In order to get people to do more through market forces, they could either raise the cost of living or convince people that they would be happier with more. The former required a government to fight its own market, which was ultimately a losing proposition. The latter was something that was already considered natural in Human society.

Better food. Larger accommodations. A more luxurious lifestyle. More land and possessions.

Or a nice new outfit.

The thought sent her mind back to the spat between Liane and Ludmila. Before that, she would have readily favoured the method, but, now that she understood at least a bit of Ludmila’s perspective and was exposed to how other races perceived the world, she was plagued by a pile of doubts over that path. Not only did she have doubts about its effectiveness on other races, but it would also transform the Sorcerous Kingdom into an exploitative nation whose population was compelled to devour the world’s resources.

Could they simply espouse the virtues of a good work ethic? Or perhaps a system that valued prestige above all else. That was what tended to come to the fore in subcultures where material wealth became mostly decoupled from one’s sense of personal achievement.
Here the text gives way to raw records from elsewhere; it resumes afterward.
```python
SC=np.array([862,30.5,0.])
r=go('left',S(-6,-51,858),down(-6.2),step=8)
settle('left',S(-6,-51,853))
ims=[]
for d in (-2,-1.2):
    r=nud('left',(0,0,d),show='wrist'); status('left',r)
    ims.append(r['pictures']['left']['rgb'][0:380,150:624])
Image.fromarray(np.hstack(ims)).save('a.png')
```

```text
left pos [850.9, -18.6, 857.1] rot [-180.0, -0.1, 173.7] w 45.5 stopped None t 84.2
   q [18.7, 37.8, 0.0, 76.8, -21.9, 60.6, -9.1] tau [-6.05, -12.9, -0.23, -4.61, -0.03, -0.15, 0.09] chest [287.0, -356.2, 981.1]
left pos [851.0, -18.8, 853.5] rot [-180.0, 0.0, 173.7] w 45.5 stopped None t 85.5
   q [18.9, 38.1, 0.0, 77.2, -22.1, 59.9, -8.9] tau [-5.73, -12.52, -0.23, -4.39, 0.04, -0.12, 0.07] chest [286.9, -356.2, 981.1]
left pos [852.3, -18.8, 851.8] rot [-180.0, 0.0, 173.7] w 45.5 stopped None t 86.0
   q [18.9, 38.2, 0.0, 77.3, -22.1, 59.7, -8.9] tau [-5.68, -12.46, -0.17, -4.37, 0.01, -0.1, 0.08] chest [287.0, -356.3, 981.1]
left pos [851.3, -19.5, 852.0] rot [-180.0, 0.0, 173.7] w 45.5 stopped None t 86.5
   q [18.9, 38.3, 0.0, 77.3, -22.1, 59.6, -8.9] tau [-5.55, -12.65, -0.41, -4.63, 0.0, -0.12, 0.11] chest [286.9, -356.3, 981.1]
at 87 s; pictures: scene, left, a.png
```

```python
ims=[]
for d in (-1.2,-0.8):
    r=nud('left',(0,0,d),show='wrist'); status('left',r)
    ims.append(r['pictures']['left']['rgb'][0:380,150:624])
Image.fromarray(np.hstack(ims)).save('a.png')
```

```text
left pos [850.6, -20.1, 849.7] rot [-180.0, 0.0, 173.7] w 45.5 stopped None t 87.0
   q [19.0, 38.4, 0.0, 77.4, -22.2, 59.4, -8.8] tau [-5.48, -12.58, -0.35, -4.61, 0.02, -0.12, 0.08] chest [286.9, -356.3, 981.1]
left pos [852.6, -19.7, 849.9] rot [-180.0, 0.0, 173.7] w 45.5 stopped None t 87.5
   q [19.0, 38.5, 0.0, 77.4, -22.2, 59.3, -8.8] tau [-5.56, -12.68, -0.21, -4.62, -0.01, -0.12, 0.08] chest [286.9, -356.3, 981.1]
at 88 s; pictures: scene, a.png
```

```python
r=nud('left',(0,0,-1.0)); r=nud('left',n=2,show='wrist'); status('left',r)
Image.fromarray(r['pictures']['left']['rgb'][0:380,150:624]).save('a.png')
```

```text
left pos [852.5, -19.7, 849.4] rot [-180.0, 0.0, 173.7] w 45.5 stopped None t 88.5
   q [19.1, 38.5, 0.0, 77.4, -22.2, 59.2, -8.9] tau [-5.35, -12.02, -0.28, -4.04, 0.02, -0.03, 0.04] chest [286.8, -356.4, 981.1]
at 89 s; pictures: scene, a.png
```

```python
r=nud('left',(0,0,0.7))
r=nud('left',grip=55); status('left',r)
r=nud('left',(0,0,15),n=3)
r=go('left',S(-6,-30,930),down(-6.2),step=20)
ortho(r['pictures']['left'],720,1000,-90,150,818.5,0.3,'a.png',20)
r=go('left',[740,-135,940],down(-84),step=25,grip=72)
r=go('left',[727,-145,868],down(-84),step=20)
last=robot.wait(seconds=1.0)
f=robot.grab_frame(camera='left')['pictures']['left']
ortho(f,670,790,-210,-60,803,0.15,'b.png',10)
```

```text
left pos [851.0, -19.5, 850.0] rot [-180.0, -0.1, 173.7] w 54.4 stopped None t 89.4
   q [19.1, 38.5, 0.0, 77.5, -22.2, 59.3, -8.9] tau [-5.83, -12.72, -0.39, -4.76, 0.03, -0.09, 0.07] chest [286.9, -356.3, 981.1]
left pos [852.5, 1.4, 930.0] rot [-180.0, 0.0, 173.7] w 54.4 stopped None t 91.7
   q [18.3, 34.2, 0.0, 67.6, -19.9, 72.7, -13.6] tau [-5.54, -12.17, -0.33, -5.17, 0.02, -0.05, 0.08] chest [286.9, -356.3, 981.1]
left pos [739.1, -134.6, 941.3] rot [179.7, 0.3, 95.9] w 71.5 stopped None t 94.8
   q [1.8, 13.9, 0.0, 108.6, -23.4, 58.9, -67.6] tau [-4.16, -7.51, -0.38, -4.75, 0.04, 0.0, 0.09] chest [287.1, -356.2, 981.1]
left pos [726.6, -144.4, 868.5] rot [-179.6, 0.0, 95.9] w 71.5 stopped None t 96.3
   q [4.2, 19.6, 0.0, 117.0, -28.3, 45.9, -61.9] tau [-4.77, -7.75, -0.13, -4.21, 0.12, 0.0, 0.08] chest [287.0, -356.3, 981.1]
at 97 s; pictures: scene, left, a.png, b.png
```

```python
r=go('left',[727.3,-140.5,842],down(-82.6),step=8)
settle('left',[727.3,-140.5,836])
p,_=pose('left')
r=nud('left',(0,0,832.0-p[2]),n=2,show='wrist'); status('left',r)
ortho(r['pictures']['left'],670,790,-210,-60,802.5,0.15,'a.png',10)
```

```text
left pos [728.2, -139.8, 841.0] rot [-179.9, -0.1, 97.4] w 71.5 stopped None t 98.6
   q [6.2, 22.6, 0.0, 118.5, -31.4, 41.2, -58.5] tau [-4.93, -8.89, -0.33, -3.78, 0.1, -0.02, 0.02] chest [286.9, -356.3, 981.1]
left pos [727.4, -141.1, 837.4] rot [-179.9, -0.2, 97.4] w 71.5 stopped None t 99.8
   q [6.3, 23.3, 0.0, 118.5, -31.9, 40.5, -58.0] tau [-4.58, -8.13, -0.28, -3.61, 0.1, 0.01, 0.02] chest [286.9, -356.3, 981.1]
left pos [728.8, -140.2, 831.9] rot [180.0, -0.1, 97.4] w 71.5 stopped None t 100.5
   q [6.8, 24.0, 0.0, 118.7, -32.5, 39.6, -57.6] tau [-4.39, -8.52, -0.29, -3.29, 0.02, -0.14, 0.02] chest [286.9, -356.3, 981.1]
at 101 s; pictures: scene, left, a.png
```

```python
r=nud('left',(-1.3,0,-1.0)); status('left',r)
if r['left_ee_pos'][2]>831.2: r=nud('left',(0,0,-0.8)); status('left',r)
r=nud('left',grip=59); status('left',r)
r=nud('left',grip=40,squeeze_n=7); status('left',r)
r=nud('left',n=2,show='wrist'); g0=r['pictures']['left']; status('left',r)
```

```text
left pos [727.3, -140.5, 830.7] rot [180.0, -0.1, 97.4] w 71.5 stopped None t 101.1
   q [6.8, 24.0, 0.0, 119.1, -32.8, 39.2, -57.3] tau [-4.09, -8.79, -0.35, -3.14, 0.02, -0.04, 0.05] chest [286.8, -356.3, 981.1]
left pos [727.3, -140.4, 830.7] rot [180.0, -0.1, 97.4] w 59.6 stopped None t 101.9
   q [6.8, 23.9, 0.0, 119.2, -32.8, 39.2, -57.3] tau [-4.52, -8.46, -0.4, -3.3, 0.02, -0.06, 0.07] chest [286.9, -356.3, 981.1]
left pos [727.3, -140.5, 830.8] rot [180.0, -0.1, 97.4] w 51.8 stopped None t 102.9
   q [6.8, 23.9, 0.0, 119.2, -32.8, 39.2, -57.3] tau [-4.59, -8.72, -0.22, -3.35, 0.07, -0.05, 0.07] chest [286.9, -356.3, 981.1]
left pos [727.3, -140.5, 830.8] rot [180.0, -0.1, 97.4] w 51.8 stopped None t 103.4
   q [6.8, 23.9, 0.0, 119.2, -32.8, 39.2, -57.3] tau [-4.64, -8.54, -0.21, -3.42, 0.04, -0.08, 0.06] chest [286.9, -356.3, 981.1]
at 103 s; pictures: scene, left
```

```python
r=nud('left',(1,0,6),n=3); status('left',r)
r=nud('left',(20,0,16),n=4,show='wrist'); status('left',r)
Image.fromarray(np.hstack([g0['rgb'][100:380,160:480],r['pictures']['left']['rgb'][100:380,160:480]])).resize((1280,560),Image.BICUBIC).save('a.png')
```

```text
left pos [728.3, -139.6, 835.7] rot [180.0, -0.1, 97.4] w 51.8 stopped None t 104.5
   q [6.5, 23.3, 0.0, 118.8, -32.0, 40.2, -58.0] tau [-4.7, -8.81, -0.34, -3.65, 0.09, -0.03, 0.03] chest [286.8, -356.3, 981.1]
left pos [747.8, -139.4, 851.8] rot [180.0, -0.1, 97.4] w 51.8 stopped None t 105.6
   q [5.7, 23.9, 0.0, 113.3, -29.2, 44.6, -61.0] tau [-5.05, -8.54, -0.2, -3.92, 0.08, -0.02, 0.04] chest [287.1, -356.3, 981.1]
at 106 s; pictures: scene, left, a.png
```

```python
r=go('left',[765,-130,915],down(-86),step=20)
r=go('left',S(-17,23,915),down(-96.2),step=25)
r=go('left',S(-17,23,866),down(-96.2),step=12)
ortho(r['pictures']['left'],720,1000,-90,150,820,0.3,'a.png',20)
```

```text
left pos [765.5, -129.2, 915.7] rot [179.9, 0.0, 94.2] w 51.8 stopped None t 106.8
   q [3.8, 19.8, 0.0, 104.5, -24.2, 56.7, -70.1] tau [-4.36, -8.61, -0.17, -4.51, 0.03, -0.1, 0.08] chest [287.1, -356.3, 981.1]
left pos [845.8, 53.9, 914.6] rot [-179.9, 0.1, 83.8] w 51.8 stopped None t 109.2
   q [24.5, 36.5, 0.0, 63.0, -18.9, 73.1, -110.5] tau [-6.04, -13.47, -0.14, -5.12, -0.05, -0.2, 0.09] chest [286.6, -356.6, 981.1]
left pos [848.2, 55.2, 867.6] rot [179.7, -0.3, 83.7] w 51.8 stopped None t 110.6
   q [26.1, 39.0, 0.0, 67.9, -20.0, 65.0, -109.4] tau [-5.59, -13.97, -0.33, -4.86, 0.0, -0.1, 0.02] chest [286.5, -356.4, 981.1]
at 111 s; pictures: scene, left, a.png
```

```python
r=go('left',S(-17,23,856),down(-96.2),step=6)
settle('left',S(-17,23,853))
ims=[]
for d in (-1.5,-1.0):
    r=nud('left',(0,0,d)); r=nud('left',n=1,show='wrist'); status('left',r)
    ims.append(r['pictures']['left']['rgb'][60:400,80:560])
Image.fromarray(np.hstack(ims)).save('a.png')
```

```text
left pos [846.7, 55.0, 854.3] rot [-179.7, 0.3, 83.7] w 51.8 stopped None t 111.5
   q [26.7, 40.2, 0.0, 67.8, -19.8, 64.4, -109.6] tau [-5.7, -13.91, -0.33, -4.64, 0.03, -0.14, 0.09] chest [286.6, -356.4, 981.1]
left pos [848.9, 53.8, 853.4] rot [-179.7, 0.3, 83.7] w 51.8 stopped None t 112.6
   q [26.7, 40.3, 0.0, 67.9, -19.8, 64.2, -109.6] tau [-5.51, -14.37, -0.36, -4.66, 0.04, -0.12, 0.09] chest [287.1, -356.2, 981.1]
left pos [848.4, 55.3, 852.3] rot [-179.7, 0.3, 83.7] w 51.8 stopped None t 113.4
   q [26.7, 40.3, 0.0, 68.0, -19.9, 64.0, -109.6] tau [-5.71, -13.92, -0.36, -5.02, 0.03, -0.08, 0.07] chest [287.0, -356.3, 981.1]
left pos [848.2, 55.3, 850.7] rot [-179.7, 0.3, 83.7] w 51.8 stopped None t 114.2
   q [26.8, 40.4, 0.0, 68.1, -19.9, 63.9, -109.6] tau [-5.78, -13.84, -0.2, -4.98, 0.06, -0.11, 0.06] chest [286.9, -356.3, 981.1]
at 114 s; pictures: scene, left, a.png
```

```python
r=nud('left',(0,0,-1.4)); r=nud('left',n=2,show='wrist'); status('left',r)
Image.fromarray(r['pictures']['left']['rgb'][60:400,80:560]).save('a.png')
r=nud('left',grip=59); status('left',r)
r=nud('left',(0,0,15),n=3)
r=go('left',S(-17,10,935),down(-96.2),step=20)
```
This was demonstrated in academic, artistic, and high-end vocational circles, as well as in the ranks of the aristocracy.

Wait a minute…

Florine let out a short, quiet laugh and scratched her head. If applied to society as a whole, her line of thought basically imitated the Faith of the Six. Just how much had they figured out, and how many civilisations around the world operated on a similar level?

As a Noble seated at the head of a Merchant house, her worldview was inundated with the material aspects of the world. The daily operations of her house were filled with reports from her companies, the practical needs of her subjects, and her work for the Sorcerous Kingdom’s royal court. It wasn’t a career that had much exposure to the diverse landscape of religious and ideological approaches to life that surely must exist. As a result, outside of the Faith of the Four, everything just felt weird to her and she often simply handwaved those things away as quirks that were a private matter in a secular state.

Except they weren’t. Far from that, they heavily influenced the behaviour of individuals, often more strongly than the practical aspects of life. Those aspects also appeared to hold keys to understanding the world that would never gain traction in a highly materialistic worldview. Ignoring their existence in favour of trying to paint everyone with the same brush in the same colour was simply asking for trouble.

“Pip!”

Florine looked up at Liolio’s warning. A few seconds later, there was a knock on the door.

“Yes, what is it?”

“Prince Felhammer has requested your presence in the great hall,” Isoroku’s dry voice came through from the corridor.

She glanced down at her pile of notes. It felt like she had made a great deal of progress in organising her thoughts. More importantly, she had stopped thinking about what she had seen in The Refinery.

“Did he mention what it was about?”

“The delivery of additional security forces is due,” the Elder Lich said. “Additionally, Prime Minister Albedo has summoned you for a review.”